In at least one exemplary embodiment, it is provided that the transceivers of the two modules are activated to carry out a positioning method based on delay measurements using the antennas to determine a position of the external transceiver, wherein the user is further authenticated by matching the determined position and/or the determined movement gradient of the user with the determined position of the external transceiver. The time of arrival (TOA), the time of flight (TOF), the two-way ranging (TWR), the time difference on arrival (TDOA), the angle of arrival (AOA), the angle of departure (AOD) and/or the received signal strength indication (RSSI) may be provided as positioning methods. UWB and/or BLUETOOTH® technology may be provided for the purposes of the positioning method. In other words, the external transceiver is located here by radio communication between the transportation vehicle and the external transceiver. The position information can be verified (matched) with the determined position data and/or movement data of the user via the external transceiver, and the probability of incorrect authentications can thus be reduced. In the case of mobile terminal devices which use the BLUETOOTH® standard in a version below 5.1, an RSSI measurement may be carried out and its result is verified (matched) with the determined position data and movement data of the user.

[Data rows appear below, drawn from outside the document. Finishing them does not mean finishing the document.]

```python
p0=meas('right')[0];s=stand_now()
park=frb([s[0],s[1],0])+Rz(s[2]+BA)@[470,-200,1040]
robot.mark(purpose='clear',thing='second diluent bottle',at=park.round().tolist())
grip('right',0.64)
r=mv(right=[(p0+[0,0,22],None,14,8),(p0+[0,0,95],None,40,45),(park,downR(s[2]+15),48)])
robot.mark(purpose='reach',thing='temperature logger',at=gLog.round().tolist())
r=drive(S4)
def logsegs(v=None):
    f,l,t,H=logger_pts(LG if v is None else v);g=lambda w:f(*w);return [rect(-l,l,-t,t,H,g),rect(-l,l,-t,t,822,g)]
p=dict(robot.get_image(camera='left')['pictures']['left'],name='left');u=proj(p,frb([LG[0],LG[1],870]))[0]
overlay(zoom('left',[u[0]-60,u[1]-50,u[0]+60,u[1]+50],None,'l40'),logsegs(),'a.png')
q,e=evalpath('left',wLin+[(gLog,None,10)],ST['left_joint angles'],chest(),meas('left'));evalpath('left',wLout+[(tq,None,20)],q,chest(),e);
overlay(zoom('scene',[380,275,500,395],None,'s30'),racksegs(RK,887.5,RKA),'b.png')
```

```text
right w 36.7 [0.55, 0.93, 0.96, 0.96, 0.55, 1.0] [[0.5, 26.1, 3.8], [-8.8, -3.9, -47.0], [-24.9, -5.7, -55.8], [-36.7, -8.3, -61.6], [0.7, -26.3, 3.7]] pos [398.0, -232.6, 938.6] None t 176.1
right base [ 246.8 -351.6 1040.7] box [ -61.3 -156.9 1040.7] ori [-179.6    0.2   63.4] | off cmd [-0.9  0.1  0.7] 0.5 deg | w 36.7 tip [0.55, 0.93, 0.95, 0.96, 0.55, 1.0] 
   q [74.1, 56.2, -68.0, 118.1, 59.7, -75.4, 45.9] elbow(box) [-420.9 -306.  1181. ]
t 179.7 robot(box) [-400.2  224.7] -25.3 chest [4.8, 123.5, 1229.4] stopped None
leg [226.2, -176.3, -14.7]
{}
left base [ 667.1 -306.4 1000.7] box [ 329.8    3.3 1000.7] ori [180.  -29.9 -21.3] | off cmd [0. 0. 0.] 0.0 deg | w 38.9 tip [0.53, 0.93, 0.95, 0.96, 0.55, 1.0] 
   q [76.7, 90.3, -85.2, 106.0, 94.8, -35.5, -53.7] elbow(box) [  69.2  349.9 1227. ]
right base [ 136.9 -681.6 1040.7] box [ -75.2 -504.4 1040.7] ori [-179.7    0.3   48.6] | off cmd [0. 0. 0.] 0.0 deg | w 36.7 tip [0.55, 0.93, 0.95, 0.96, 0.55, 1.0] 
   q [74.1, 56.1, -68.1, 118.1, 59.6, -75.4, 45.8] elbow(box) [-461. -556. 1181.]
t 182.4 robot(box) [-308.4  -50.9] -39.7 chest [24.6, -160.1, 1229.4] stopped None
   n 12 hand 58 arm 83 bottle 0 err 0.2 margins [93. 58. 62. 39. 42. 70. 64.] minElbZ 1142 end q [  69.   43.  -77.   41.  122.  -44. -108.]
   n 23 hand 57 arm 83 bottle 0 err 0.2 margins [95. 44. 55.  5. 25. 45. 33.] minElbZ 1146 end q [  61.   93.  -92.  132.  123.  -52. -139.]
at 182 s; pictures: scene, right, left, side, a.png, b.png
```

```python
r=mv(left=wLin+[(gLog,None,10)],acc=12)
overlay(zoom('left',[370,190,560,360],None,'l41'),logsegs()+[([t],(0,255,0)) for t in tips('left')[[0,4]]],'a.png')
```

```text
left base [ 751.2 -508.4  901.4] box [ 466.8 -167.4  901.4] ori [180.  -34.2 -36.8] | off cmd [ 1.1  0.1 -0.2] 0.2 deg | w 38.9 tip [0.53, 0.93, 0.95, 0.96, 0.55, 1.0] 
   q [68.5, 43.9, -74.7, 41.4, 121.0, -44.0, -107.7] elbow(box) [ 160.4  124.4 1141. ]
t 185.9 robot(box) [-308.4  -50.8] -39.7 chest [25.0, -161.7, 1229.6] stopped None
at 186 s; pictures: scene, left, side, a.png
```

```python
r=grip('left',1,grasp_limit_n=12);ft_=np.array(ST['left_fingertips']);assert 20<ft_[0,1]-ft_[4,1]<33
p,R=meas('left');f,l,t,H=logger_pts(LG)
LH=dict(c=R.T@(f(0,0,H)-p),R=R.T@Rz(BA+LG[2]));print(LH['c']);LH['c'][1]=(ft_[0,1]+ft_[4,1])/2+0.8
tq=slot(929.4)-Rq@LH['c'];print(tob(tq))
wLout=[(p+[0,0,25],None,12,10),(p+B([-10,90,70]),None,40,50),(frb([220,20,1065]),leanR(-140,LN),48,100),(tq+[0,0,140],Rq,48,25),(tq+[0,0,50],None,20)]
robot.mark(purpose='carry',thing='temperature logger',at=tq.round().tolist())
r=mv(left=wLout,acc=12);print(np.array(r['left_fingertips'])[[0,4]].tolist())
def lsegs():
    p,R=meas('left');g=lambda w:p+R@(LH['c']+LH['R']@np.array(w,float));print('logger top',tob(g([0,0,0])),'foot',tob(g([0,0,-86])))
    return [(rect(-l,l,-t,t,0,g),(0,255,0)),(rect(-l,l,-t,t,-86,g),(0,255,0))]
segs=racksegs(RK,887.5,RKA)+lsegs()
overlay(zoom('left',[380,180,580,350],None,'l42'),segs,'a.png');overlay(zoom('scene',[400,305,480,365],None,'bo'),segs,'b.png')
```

In a further exemplary embodiment, it is provided that at least one or both of the transceivers further comprise(s) a near-field communication (NFC) antenna which is configured to transmit and receive NFC radio signals, and to receive the radio signal for authorizing the user as an NFC radio signal. Authorization data can also be received via the NFC antenna from the mobile terminal devices or transponders which are unable to set up either UWB or BLUETOOTH® communication with the transportation vehicle. Due to the short range of NFC, from a few centimeters to at most 10 cm, the user can easily be authenticated using the determined position and/or the determined movement gradients of the user. In other words, only a small authentication area corresponding to the range of NFC within which the user must be located to be authenticated by the transportation vehicle may be chosen if an NFC data transmission is identified. The at least one transceiver may be configured to transmit electromagnetic energy onto the internal transceiver by the antenna. Authorization data can therefore be transmitted via NFC, even if the battery of the mobile terminal device and/or of the transponder is discharged.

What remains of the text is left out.